- Born: 22 September 1934 Apeldoorn, the Netherlands
- Died: 7 October 2019 (aged 85) Zuidhorn, Netherlands
- Education: University of Groningen
- Known for: Berendsen thermostat GROMOS
- Scientific career
- Fields: Chemistry Molecular dynamics
- Workplaces: University of Groningen
- Thesis: An NMR study of collagen hydration (1962)

= Herman Berendsen =

Dutch chemist (1934–2019)

Herman Johan Christiaan Berendsen (22 September 1934 – 7 October 2019) was a Dutch chemist. He was a professor of physical chemistry at the University of Groningen from 1967 to 1999.

==Career==
Berendsen was born on 22 September 1934 in Apeldoorn. After high school he studied maths and physics at Utrecht University, obtaining a degree in 1957. In 1962, he obtained his PhD cum laude under Jan Kommandeur from the University of Groningen, with a dissertation titled: "An NMR study of collagen hydration". In March 1963, Berendsen was appointed lector of physical chemistry at his alma mater, and four years later became full professor. He retired in 1999. At Groningen, Berendsen was group leader of molecular dynamics.

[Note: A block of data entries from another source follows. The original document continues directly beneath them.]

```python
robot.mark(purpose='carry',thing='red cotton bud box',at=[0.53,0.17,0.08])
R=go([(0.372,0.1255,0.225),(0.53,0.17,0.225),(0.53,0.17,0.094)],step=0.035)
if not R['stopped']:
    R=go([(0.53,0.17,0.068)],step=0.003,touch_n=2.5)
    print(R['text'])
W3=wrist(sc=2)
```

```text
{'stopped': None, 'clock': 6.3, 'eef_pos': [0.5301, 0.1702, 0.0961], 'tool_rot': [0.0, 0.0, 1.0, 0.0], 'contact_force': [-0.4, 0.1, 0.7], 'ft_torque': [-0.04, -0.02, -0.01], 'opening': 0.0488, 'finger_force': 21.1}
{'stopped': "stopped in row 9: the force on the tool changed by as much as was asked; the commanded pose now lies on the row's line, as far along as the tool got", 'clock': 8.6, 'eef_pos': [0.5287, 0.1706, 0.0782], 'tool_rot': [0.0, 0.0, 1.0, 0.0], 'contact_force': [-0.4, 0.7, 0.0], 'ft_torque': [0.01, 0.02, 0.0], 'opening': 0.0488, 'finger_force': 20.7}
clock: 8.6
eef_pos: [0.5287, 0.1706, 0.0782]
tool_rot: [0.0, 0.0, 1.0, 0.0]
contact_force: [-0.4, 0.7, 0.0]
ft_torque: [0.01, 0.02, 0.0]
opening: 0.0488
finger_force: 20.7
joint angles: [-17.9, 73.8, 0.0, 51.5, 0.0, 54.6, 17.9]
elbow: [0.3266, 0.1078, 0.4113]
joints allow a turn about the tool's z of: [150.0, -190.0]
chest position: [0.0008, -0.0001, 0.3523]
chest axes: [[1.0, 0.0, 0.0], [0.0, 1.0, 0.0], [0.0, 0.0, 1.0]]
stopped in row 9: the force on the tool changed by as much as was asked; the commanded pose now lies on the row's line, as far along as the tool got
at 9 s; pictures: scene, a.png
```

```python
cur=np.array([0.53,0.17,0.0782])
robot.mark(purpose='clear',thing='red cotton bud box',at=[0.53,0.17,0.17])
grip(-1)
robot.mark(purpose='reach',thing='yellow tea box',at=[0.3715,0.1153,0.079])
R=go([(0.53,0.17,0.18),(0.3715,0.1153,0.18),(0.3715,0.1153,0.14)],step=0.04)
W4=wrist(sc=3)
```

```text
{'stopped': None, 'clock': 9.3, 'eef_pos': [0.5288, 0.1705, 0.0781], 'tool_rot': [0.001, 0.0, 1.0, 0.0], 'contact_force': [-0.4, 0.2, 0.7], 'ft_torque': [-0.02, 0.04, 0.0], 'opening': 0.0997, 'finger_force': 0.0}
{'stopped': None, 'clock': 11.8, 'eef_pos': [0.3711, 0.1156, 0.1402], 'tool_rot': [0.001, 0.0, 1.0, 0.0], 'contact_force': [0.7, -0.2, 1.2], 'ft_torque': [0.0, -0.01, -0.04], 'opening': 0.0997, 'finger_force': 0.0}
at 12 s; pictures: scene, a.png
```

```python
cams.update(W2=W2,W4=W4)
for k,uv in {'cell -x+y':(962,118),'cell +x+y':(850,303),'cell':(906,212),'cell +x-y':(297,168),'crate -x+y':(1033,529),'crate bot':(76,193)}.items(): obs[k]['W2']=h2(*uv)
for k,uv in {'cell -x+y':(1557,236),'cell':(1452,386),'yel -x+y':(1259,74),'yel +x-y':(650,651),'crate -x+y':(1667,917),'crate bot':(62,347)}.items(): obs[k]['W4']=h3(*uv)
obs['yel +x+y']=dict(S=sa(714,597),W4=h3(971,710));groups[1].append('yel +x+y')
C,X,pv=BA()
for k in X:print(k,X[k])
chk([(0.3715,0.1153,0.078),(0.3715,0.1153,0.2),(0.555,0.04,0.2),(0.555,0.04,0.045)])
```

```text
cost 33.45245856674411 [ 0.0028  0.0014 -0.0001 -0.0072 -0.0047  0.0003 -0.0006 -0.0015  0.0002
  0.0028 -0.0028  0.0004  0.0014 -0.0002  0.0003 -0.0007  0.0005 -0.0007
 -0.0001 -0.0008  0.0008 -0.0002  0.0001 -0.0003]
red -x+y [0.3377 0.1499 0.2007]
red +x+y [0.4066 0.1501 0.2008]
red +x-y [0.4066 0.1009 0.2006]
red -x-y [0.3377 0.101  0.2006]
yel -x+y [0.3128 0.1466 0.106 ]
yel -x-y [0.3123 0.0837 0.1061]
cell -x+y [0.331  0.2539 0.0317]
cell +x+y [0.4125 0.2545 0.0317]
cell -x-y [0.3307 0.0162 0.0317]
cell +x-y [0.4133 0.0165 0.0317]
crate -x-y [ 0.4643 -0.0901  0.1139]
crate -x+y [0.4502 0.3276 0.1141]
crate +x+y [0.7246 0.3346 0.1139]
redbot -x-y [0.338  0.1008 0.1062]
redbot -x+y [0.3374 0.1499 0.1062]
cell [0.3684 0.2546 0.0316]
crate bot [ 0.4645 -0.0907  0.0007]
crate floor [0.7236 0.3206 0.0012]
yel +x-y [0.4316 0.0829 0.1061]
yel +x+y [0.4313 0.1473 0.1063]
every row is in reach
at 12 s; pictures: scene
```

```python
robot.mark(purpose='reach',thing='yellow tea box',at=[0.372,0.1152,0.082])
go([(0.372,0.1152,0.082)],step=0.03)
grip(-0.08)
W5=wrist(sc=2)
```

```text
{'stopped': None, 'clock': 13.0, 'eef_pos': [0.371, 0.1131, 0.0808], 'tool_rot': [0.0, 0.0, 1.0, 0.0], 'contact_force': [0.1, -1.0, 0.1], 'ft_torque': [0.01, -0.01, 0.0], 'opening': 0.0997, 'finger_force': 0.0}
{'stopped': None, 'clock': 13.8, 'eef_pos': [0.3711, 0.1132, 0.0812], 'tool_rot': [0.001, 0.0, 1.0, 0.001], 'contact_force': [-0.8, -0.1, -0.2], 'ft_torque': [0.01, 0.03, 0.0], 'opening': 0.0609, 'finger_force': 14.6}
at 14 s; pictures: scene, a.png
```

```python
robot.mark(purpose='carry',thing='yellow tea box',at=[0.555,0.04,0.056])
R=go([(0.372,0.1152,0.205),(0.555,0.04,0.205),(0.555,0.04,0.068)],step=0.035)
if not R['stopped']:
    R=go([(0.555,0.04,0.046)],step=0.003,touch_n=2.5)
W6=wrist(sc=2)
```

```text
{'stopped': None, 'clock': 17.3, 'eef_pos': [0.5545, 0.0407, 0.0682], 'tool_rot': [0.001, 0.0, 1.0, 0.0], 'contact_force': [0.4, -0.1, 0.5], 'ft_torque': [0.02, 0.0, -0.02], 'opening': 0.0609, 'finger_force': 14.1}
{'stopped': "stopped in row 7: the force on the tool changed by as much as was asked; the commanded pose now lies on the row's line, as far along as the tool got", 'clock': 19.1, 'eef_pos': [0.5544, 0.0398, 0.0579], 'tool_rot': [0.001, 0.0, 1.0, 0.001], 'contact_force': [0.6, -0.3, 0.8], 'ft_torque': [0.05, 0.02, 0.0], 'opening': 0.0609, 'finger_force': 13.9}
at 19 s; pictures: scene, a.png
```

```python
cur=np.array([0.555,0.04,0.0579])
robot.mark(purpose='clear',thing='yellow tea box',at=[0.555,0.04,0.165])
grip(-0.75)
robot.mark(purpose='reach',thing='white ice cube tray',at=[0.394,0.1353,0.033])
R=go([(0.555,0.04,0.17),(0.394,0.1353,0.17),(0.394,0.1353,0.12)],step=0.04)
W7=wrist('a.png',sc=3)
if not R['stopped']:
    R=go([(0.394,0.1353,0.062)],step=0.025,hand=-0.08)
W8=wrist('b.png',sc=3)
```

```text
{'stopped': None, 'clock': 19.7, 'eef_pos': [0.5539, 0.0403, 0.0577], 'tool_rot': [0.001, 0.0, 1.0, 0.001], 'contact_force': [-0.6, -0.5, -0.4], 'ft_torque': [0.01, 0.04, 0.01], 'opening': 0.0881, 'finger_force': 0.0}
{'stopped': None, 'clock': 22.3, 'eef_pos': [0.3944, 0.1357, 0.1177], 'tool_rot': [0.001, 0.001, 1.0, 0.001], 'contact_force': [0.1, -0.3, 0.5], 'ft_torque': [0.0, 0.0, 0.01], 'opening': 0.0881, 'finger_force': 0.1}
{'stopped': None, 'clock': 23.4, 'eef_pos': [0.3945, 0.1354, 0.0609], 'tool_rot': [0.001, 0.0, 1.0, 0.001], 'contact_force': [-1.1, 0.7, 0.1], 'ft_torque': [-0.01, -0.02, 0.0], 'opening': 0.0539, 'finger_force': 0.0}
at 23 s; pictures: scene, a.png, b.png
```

In 1976, Berendsen and Wilfred van Gunsteren together with the 2013 Nobel Prize in Chemistry winners Martin Karplus and Michael Levitt were involved in the start of theories on molecular calculating.

Berendsen was elected a member of the Royal Netherlands Academy of Arts and Sciences in 1979. In 2013 he was awarded the Berni J. Alder Prize by the Centre européen de calcul atomique et moléculaire. The jury amongst other points praised his development of the GROningen MOlecular Simulation (GROMOS) type of force field.

Berendsen died on 7 October 2019 in Zuidhorn.

==Literature==
Samulski, E.T. The Magical Power of Water: A Reminiscence of Herman Johan Christiaan Berendsen. The Protein Journal 42, 168–176 (2023).